Il pane di montagna di sant’Antonio
Nei miei viaggi dietro alla devozione antoniana ho sempre trovato il pane. Ho visto i frati di Istanbul distribuirlo ai rifugiati della Siria e alla gente rom. A Messina, a fine Ottocento, una donna promise al Santo di donare il pane se sfuggiva al contagio del colera: oggi i padri rogazionisti di quella città, nel nome di Antonio, danno cibo a centinaia di persone e rivendicano, con orgoglio, di aver ripreso per primi la tradizione del «pane». A Tolone, in Francia, in quegli stessi anni, il miracolo fu più terreno: una porta che non si apriva, un fabbro che voleva sfondarla, una donna che implorò l’aiuto del Santo. La stessa promessa: il dono del pane. Antonio ebbe a cuore anche il piccolo problema della donna. La porta si aprì. E lei mantenne il suo impegno verso la gente più povera.
È una storia antica, questa del pane. Erano gli anni in cui si stava costruendo la basilica di Padova, il Santo era morto da poco. Avvenne una tragedia: un bambino, meno di due anni, stava giocando attorno a un mastello d’acqua. Inciampò, cadde a testa in giù e annegò. La madre non aveva più lacrime, poteva solo pregare. Arrivarono i frati, la preghiera fu profonda, disperata. Il bambino ritrovò la vita. Fu questa donna a donare tanto grano quanto era il peso di suo figlio. Cominciò così una storia di misericordia che ancor oggi è ben viva.

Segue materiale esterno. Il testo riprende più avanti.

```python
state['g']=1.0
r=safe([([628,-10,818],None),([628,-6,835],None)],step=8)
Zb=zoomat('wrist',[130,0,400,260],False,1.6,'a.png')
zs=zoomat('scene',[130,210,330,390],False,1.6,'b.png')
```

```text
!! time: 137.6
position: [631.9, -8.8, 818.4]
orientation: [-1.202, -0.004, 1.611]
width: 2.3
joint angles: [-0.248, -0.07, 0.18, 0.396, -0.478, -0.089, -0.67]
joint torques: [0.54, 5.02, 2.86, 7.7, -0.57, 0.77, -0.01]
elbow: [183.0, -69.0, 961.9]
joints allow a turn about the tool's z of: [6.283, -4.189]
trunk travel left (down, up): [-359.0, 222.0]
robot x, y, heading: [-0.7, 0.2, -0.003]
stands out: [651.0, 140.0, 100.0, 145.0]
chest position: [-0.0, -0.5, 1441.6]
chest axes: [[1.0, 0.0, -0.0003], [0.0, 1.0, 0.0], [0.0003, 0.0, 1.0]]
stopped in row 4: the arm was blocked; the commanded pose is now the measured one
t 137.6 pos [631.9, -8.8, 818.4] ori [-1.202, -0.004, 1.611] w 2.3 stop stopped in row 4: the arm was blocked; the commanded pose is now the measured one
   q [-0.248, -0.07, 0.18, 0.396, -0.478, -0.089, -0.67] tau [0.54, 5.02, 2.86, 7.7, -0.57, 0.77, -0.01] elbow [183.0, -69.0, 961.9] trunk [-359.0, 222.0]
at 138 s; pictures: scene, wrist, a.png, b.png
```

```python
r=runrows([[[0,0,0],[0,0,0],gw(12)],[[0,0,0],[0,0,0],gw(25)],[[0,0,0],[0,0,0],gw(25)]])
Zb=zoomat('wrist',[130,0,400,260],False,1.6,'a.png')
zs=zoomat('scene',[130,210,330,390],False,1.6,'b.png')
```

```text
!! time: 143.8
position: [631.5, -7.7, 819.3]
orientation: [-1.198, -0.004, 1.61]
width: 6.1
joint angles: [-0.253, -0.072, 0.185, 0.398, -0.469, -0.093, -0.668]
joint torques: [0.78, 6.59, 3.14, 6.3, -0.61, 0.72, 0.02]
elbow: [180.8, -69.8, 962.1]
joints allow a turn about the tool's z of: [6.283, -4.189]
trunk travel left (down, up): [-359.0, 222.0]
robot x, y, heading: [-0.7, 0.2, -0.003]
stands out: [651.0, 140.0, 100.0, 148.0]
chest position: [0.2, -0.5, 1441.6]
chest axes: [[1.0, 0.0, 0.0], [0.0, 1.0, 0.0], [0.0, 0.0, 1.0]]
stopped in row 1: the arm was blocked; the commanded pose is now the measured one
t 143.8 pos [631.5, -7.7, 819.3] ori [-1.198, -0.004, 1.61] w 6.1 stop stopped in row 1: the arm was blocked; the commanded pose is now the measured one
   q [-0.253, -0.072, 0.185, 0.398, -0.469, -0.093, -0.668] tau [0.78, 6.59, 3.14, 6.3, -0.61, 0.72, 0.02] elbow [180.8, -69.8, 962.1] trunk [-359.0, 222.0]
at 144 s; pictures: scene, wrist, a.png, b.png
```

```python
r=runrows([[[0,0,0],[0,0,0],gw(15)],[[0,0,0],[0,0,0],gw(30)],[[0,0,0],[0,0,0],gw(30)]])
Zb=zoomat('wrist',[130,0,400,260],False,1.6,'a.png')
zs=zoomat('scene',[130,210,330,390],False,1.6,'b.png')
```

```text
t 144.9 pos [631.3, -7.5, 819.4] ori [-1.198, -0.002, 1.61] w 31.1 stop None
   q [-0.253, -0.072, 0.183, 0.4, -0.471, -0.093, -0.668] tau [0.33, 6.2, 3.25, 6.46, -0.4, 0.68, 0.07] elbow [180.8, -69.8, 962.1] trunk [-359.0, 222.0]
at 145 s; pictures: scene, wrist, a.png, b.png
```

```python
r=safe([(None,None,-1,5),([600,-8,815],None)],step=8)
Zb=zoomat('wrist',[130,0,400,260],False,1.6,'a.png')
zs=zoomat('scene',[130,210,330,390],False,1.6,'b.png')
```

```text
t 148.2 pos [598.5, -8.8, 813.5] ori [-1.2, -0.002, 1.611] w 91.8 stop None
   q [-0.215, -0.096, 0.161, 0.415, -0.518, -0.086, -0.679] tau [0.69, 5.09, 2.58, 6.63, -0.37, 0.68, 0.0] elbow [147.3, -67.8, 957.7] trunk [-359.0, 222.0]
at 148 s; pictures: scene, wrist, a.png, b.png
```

Per il giorno del Santo, 13 di giugno, torno a Rotonda, paese del Pollino lucano. So che Mario, nel suo forno casalingo, con l’immagine del Santo alle spalle, i volti delle Madonne e la foto della squadra di calcio più amata, sta impastando la farina per ottenere i pani di Antonio, patrono del paese. Il suo giorno è la grande festa di Rotonda. Don Stefano benedirà questi pani in montagna. Sarà un cibo felice.